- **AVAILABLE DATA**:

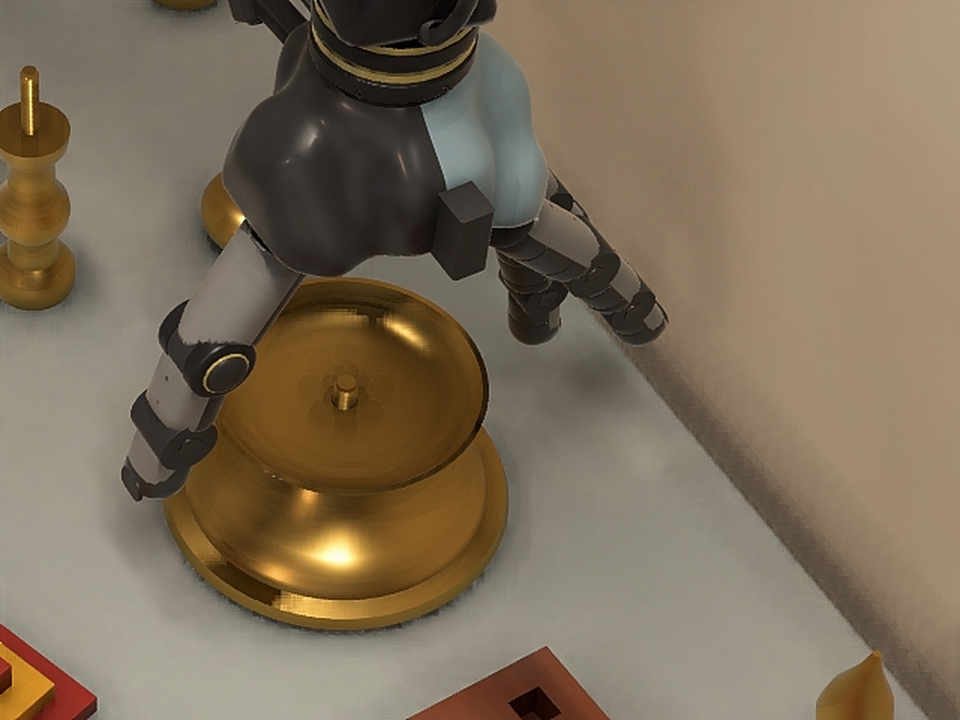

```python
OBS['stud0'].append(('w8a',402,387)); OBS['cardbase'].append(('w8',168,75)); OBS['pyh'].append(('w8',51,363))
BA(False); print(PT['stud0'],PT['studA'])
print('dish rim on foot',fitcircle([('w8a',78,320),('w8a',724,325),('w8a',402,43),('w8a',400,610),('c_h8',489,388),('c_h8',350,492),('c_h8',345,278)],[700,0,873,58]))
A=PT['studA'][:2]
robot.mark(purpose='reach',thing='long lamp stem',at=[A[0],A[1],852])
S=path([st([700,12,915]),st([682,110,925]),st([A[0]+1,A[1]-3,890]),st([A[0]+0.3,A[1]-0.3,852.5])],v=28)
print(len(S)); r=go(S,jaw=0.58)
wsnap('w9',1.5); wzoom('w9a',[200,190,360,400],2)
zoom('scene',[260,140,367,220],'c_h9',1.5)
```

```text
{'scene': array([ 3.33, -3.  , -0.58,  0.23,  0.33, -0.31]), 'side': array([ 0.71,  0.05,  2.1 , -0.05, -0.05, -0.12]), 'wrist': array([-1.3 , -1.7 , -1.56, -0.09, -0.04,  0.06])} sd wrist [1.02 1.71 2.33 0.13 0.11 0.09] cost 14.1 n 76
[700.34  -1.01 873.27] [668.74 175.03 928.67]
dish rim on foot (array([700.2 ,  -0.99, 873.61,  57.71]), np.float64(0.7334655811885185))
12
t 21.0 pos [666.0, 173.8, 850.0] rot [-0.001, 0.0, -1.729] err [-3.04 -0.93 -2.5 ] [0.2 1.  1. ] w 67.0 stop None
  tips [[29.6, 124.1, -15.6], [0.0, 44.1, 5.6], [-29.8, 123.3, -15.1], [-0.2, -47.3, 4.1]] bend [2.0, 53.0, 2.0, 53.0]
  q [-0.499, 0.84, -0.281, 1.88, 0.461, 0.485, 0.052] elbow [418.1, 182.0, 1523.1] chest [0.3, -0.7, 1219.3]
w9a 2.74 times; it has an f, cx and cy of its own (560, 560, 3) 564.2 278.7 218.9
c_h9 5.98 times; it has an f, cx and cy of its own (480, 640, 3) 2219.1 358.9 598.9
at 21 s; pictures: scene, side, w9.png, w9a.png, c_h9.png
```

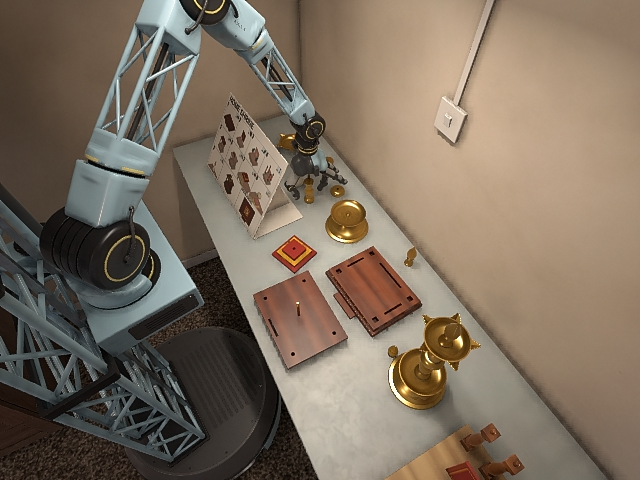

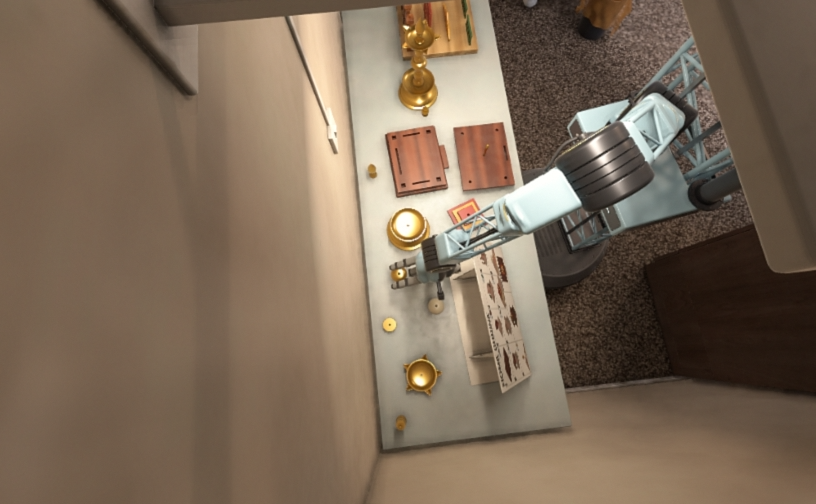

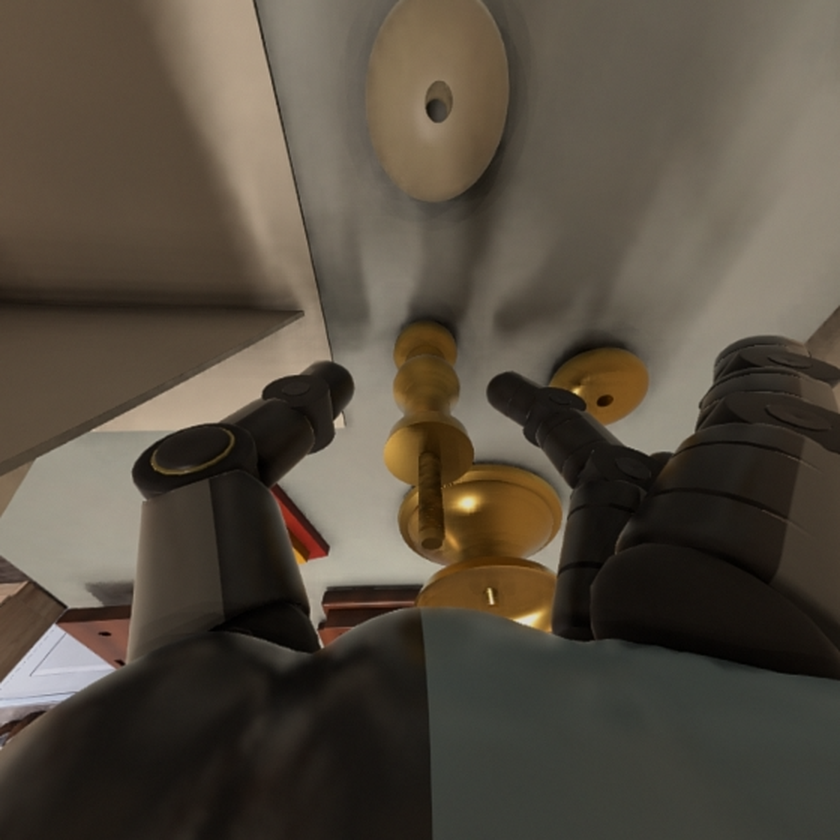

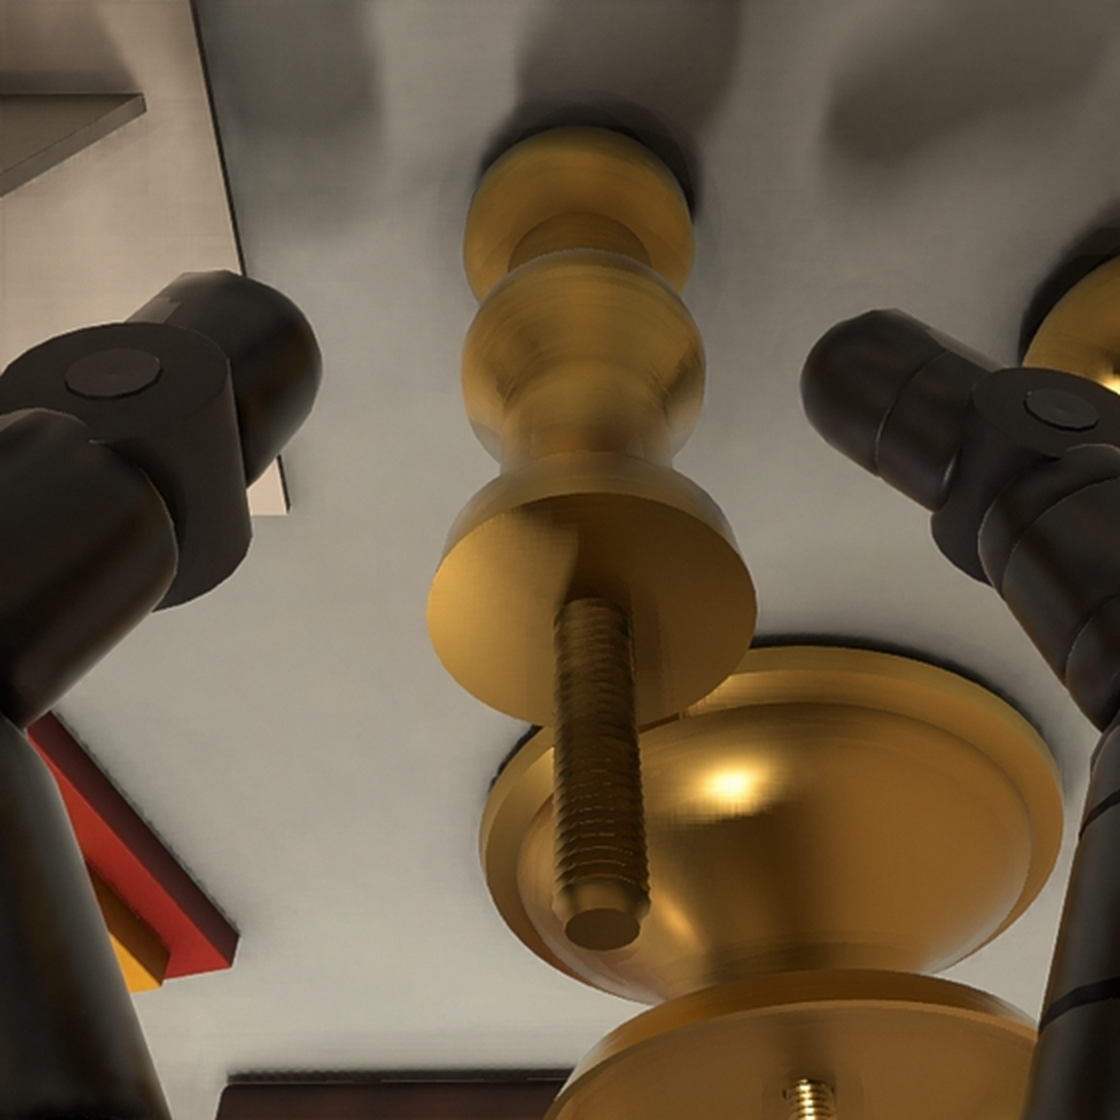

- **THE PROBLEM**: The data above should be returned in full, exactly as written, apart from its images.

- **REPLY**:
```python
OBS['stud0'].append(('w8a',402,387)); OBS['cardbase'].append(('w8',168,75)); OBS['pyh'].append(('w8',51,363))
BA(False); print(PT['stud0'],PT['studA'])
print('dish rim on foot',fitcircle([('w8a',78,320),('w8a',724,325),('w8a',402,43),('w8a',400,610),('c_h8',489,388),('c_h8',350,492),('c_h8',345,278)],[700,0,873,58]))
A=PT['studA'][:2]
robot.mark(purpose='reach',thing='long lamp stem',at=[A[0],A[1],852])
S=path([st([700,12,915]),st([682,110,925]),st([A[0]+1,A[1]-3,890]),st([A[0]+0.3,A[1]-0.3,852.5])],v=28)
print(len(S)); r=go(S,jaw=0.58)
wsnap('w9',1.5); wzoom('w9a',[200,190,360,400],2)
zoom('scene',[260,140,367,220],'c_h9',1.5)
```

```text
{'scene': array([ 3.33, -3.  , -0.58,  0.23,  0.33, -0.31]), 'side': array([ 0.71,  0.05,  2.1 , -0.05, -0.05, -0.12]), 'wrist': array([-1.3 , -1.7 , -1.56, -0.09, -0.04,  0.06])} sd wrist [1.02 1.71 2.33 0.13 0.11 0.09] cost 14.1 n 76
[700.34  -1.01 873.27] [668.74 175.03 928.67]
dish rim on foot (array([700.2 ,  -0.99, 873.61,  57.71]), np.float64(0.7334655811885185))
12
t 21.0 pos [666.0, 173.8, 850.0] rot [-0.001, 0.0, -1.729] err [-3.04 -0.93 -2.5 ] [0.2 1.  1. ] w 67.0 stop None
  tips [[29.6, 124.1, -15.6], [0.0, 44.1, 5.6], [-29.8, 123.3, -15.1], [-0.2, -47.3, 4.1]] bend [2.0, 53.0, 2.0, 53.0]
  q [-0.499, 0.84, -0.281, 1.88, 0.461, 0.485, 0.052] elbow [418.1, 182.0, 1523.1] chest [0.3, -0.7, 1219.3]
w9a 2.74 times; it has an f, cx and cy of its own (560, 560, 3) 564.2 278.7 218.9
c_h9 5.98 times; it has an f, cx and cy of its own (480, 640, 3) 2219.1 358.9 598.9
at 21 s; pictures: scene, side, w9.png, w9a.png, c_h9.png
```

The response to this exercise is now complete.